Still not convinced? Let’s discuss teen sexting then, an emerging phenomenon which certainly wasn’t envisioned by lawmakers who defined child pornography offences in olden days, or even sextortion ones more recently. And yet examples abound of teenagers being threatened and even prosecuted as sex offenders for sharing nude pictures of themselves—paradoxically making each of them both the victim and the perpetrator40—such as this story from Knoxville in Iowa, in which as many as 25 high school students were investigated by the police for privately trading nude selfies and consequently faced misdemeanor charges.41 On that basis, about half of teenagers nowadays would be branded sex offenders.42 Believe it or not, this sexting teens legal shitstorm has been raging for many years and shows no sign of abating.
And if you think innocent perpetrators can just get away with it by keeping their private pictures, well, private, think again.

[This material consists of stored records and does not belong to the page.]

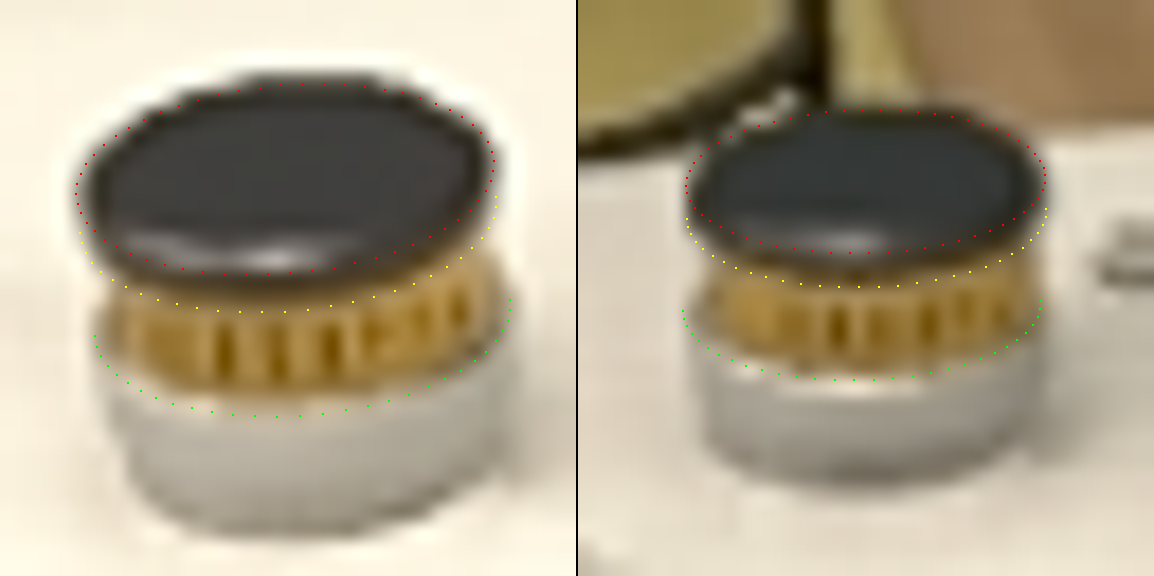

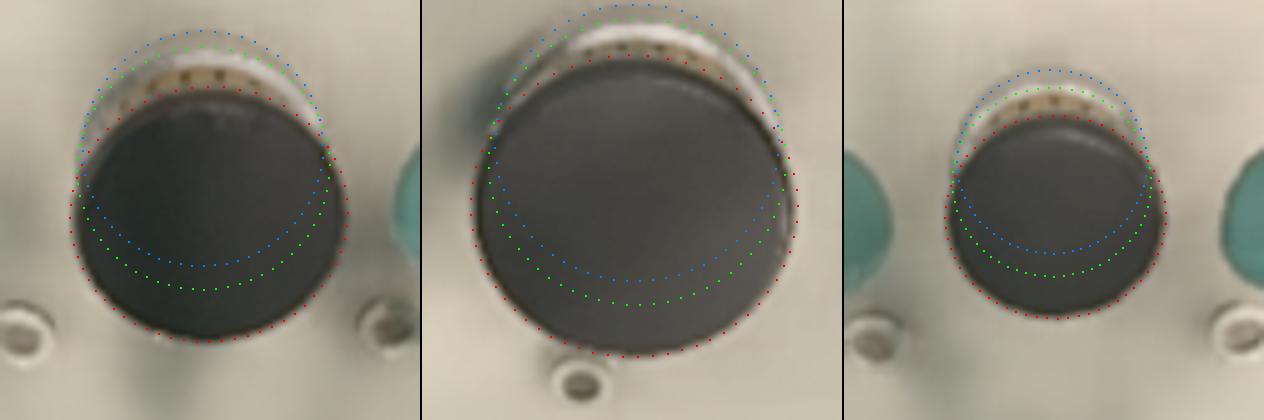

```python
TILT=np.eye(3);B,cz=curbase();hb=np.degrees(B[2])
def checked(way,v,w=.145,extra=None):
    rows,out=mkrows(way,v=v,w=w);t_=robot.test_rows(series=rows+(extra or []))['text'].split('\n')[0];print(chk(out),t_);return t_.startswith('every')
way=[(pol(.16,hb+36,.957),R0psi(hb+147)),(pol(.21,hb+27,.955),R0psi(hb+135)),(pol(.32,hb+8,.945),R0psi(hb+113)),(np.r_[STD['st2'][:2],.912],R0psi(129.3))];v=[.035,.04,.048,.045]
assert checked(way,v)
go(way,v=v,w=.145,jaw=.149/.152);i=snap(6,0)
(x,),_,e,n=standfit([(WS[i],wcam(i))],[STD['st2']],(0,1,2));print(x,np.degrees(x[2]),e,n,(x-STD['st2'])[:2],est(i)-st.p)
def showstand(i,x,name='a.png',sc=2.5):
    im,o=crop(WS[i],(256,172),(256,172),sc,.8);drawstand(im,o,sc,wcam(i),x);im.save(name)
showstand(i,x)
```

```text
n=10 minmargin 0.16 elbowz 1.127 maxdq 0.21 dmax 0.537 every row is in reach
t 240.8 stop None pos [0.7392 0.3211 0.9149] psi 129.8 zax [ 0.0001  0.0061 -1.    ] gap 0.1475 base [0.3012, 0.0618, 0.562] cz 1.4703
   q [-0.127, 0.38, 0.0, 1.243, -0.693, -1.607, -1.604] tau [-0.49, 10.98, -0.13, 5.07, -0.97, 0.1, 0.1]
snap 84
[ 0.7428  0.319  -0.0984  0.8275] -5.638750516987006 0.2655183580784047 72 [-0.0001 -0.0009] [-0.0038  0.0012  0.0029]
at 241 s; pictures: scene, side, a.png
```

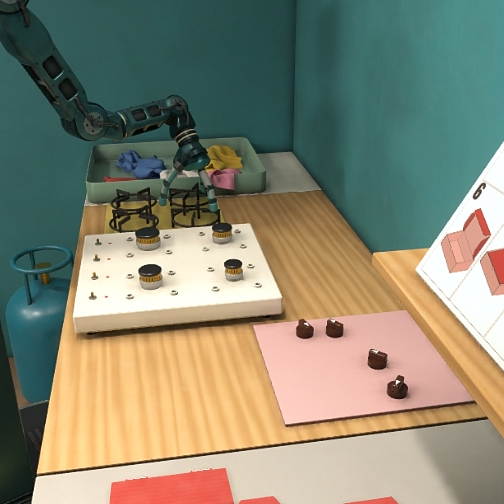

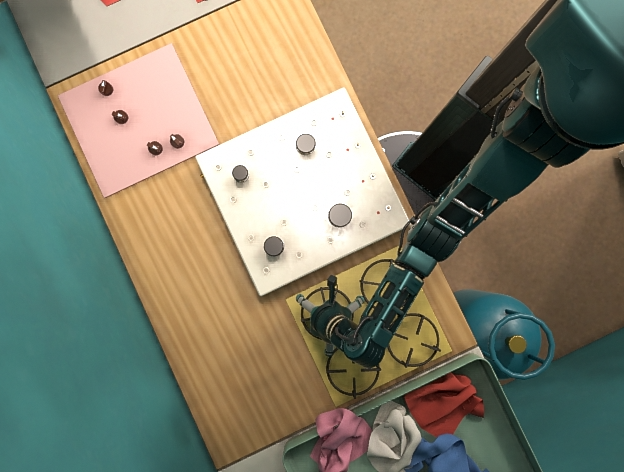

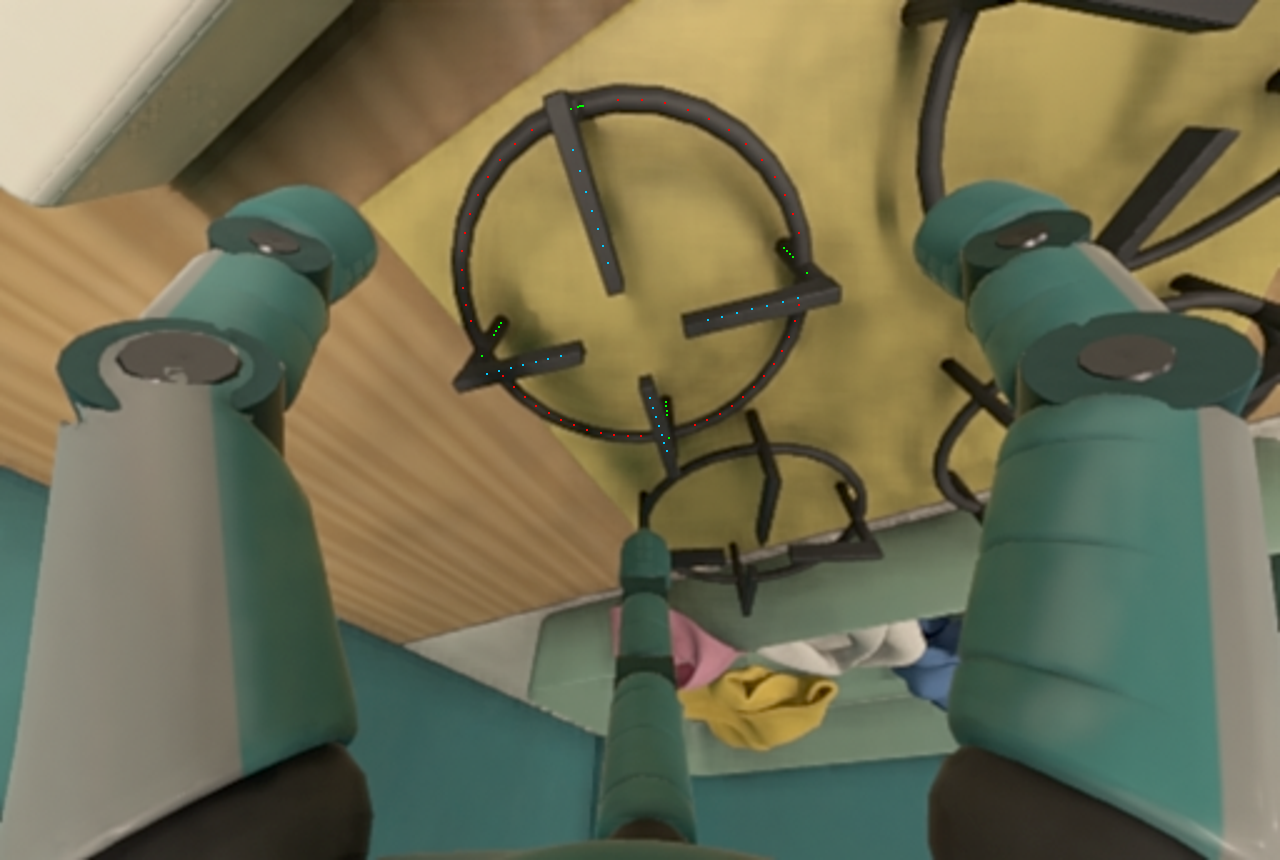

Nowadays the risk of warrantless electronic device search and seizure by border authorities has made such levity particularly perilous.43 Imagine law enforcement confiscating your phone and sifting through your intimate pictures or questionable pornographic material looking for incriminating evidence, because this may indeed land you in jail next time you go through customs.
This by the way illustrates how the impact of seemingly innocuous civil rights intrusion by the state amounts to more than the sum of its parts. American women were reduced to this realization in the aftermath of the Supreme Court’s aforementioned 2022 Dobbs decision which overturned precedents guaranteeing the right to abortion, when advocates reflected on the potential for online period tracking apps to provide evidence supporting abortion charges should the data be shared with state governments.44 To spell out the liability, this may even lead to criminal charges for miscarriage in certain states, either on suspicion that an illicit abortion took place or simply for improper disposal of human remains.45
Lavrentiy Beria, head of Joseph Stalin’s secret police, is commonly quoted stating: “Show me the man, and I’ll show you the crime.”46 This reduces everyone of us to a closet civil disobedience activist. The law just needs to catch up in acknowledgement that everyone is born a felon—even as it struggles not to regress back to the dark ages nor to devolve into a digital dystopia.